こうして潔癖症毒殺事件は解決したが、俺の恋愛観に少なからず爪痕を残す、やりきれない結末だった。
※ ※ ※
短期アルバイトを終えた俺は後日、働いて稼いだ金でアガサを喫茶店に誘った。
一週間とは言え一緒に働いた男女が痴情のもつれで殺人事件を起こしたのだから、俺にとって後味の悪い事件である。
金を稼ぐために労働する難しさを教えてくれた助手には、汗水垂らして働いた稼ぎで、好きなものを食べさせてやろうと思った。

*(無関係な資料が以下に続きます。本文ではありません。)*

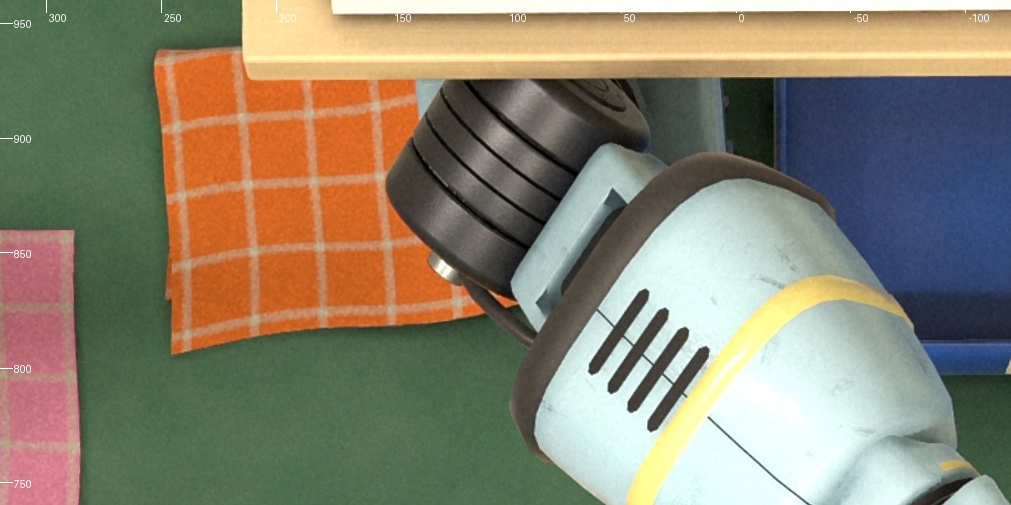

「あの課長さん、不倫の清算に祥子の嫉妬を利用したのかもしれないわ」
「四輝課長が、祥子に玲紋さんを殺させた?」
「もしくは、三人目の女が唆したのかもね」
「香子さんが祥子に? アガサ、事件の裏を疑えば切がないぞ。どんな理由があれ、祥子さんが真っ当に生きていれば人なんか殺さない」
「あら、祥子にはずいぶん冷たいのね。女性に優しいアルのために、祥子の犯行動機を推理してあげたのよ」
アガサはフルーツパフェにスプーンを挿して一口すくうと、それをゆっくり運んで味わっている。

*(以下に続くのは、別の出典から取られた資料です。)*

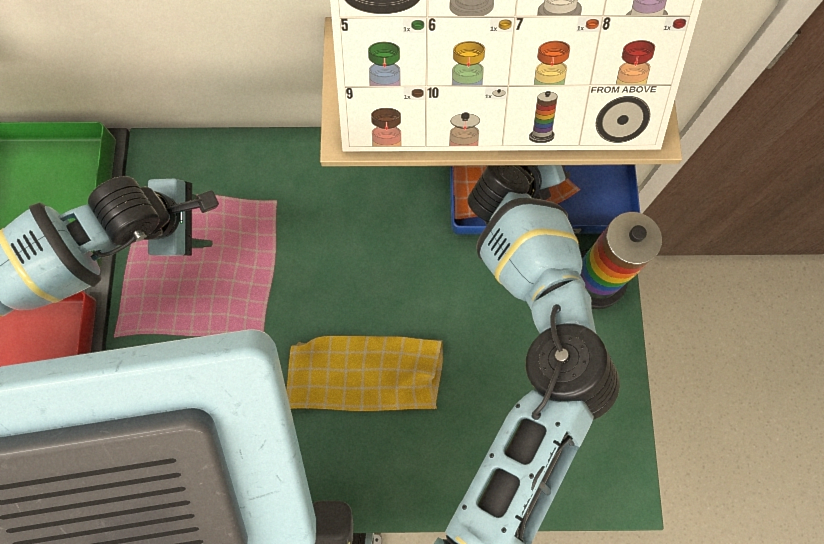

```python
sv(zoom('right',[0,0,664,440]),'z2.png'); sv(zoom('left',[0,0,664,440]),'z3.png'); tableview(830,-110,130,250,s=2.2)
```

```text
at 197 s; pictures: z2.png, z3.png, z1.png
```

「アガサは、俺が麻除に一万円をほいほいくれてやると、なんで目くじらを立てるんだ? 嫉妬か?」
「私がアルと麻除に嫉妬っ!?」
むせ返ったアガサが、胸を叩いて肩で呼吸を整えると、少し照れた顔で人差し指を突き立てた。
「同じ一万円でも、麻除の肩叩きはボッタクリですが、私のアドバイザリー料金は破格の安さです。私の亡くなった父は私立探偵だったのですが、殺人事件の犯人を捕まえた報酬が一万円だと知ったら草葉の陰で泣きますよ」
「そう言われてみれば、確かに破格の安さだよな……あ、もしかして助手の手当を値上げしろってこと?」
「アルには、お金の価値を知るべきだと言っています。そもそも私は、お金がほしくてアルの助手をしていません」
「お金じゃなかったら、なんで俺の助手なんかしている?」
「理由は、そのうち話します」
パフェに乗っているメロンを持ったアガサが『苦手だからあげる』と、俺の口に押し込んだので話をはぐらかされてしまった。
俺は助手が口にした私立探偵だった父親の素性を、興味本位でKISSの駿菜に調べさせたところ、彼女の父親である目里井洒呂久は事件の捜査中、何者かに殺されていた。